Null and Alternate Hypotheses
𝐻𝑜: There is no significant difference in the average number of deaths between different vehicle types. 𝐻𝑎: There is a significant difference in the average number of deaths between different vehicle types.
The Test
Crashes_1000 <- Crashes %>%
group_by(`VEHICLE TYPE CODE 1`) %>%
summarize(n = n()) %>%
filter(n > 1000) %>%
pull(`VEHICLE TYPE CODE 1`)
Crashes_filtered <- Crashes %>%
filter(`VEHICLE TYPE CODE 1` %in% Crashes_1000)model <- aov(`NUMBER OF PERSONS KILLED` ~ `VEHICLE TYPE CODE 1`, data = Crashes_filtered)
summary(model)## Df Sum Sq Mean Sq F value Pr(>F)

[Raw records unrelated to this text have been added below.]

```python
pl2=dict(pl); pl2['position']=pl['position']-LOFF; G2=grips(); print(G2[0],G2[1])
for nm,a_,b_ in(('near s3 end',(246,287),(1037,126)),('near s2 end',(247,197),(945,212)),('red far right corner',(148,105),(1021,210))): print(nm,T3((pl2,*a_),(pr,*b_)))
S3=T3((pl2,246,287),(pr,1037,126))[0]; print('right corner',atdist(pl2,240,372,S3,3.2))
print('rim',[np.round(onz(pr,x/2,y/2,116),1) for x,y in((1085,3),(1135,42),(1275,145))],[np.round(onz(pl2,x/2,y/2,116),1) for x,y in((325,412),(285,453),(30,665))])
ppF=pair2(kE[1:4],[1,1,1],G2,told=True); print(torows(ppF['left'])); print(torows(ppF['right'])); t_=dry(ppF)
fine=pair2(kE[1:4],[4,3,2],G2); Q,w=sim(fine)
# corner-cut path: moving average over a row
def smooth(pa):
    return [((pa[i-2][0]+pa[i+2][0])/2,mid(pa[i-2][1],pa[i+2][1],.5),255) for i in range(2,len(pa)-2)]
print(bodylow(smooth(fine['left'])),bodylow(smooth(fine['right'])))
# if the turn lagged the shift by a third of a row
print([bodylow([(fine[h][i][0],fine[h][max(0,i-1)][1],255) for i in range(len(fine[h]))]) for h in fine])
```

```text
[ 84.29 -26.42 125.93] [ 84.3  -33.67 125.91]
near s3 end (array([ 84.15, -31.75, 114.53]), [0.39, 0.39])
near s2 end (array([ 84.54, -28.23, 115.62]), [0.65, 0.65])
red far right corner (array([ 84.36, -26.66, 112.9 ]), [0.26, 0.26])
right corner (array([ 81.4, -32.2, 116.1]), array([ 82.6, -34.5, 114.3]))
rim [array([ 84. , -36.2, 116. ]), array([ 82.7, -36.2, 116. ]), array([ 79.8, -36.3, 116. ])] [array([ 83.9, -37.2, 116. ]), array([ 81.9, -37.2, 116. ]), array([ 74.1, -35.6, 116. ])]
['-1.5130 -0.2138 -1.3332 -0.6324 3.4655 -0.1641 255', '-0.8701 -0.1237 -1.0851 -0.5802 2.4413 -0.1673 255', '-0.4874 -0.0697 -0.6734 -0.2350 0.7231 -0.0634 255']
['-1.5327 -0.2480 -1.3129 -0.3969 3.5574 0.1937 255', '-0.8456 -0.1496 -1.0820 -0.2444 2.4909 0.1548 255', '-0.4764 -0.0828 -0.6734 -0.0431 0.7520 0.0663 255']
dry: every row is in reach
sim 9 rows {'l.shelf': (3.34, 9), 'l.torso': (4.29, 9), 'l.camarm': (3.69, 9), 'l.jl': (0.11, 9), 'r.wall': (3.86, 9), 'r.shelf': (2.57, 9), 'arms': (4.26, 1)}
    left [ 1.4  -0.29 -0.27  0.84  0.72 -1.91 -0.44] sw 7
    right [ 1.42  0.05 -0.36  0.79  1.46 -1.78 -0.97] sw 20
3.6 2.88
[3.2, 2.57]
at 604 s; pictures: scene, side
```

## `VEHICLE TYPE CODE 1` 36 6.1 0.17061 111.3 <2e-16 ***
## Residuals 1959962 3004.1 0.00153
## ---
## Signif. codes: 0 '***' 0.001 '**' 0.01 '*' 0.05 '.' 0.1 ' ' 1
## 12260 observations deleted due to missingnessboxplot(`NUMBER OF PERSONS KILLED` ~ `VEHICLE TYPE CODE 1`, data = Crashes_filtered,
main = "Distribution of Number of Deaths by Vehicle Type",
xlab = "Vehicle Type",
ylab = "Number of Deaths",
col = "lightblue",
las=2, cex.axis = 0.6)
Explaination
The p-value of this anova test is less than 2e-16, meaning we reject the null hypothesis. This means that we can be 99% certain that there is a significant difference in the number of deaths that occur in accidents that have different vehicle types involved.
Correaltion
Research Question 4: Is there a relationship between the number of person injured in car accidents and the number of persons killed in car accidents?
Scatter Plot
plot(Crashes$`NUMBER OF PERSONS KILLED`, Crashes$`NUMBER OF PERSONS INJURED`,
xlab = "Number of Persons KILLED", ylab = "Number of Persons INJURED",
main = "Correlation between Number of Persons Killed and Number of Persons Injured")
abline(lm(Crashes$`NUMBER OF PERSONS KILLED` ~ Crashes$`NUMBER OF PERSONS INJURED`))
Linear regression
reg <- lm(Crashes$`NUMBER OF PERSONS INJURED` ~ Crashes$`NUMBER OF PERSONS KILLED`)
summary(reg)##
## Call:
## lm(formula = Crashes$`NUMBER OF PERSONS INJURED` ~ Crashes$`NUMBER OF PERSONS KILLED`)
##
## Residuals:
## Min 1Q Median 3Q Max
## -1.365 -0.298 -0.298 -0.298 42.702
##
## Coefficients:
## Estimate Std. Error t value Pr(>|t|)
## (Intercept) 0.2977570 0.0004893 608.52 <2e-16 ***
## Crashes$`NUMBER OF PERSONS KILLED` 0.2667885 0.0123001 21.69 <2e-16 ***
## ---
## Signif. codes: 0 '***' 0.001 '**' 0.01 '*' 0.05 '.' 0.1 ' ' 1
##
## Residual standard error: 0.6893 on 1987282 degrees of freedom
## (37 observations deleted due to missingness)
## Multiple R-squared: 0.0002367, Adjusted R-squared: 0.0002362
## F-statistic: 470.5 on 1 and 1987282 DF, p-value: < 2.2e-16The equation for the linear model is: NUMBER OF PERSONS INJURED = 0.2977570 + 0.2667885 * NUMBER OF PERSONS KILLED
The p-value for Number of Persons Killed is less than 2e-16 which indicates that the number of persons killed is statistically significant in predicting the number of persons injured in an accident. The R-squared value is only 0.0002367 however, implying a very weak positive correlation between the two variables, meaning there are other factors that most likely influence them than just each other.
Ethical Concerns
There are multiple ethical concerns that could arise from this dataset. This datset could be biased due to any type of under reporting or over reporting of certain kinds of accidents, such as minor fender benders going unreported while there is more attention given to large accidents. I also believe the accuracy of this dataset could be called into question due to the large number of missing values in it, making up nearly 30 percent of the data.
An ethical concern for this project is that the results of my EDA could be misused. My EDA revealed that accidents involed construction vehicles, bigger trucks like 18 wheelers, and motorcycles resulted in more deaths on average, which could lead a viewer of this project to raise safety concerns over these vehicles. However, based on the value of the averages themselves these vehicles do not cause even 1 extra death on average than any other vehicle type, meaning this data should not be used in any way to crack down on the safety of those types of vehicles.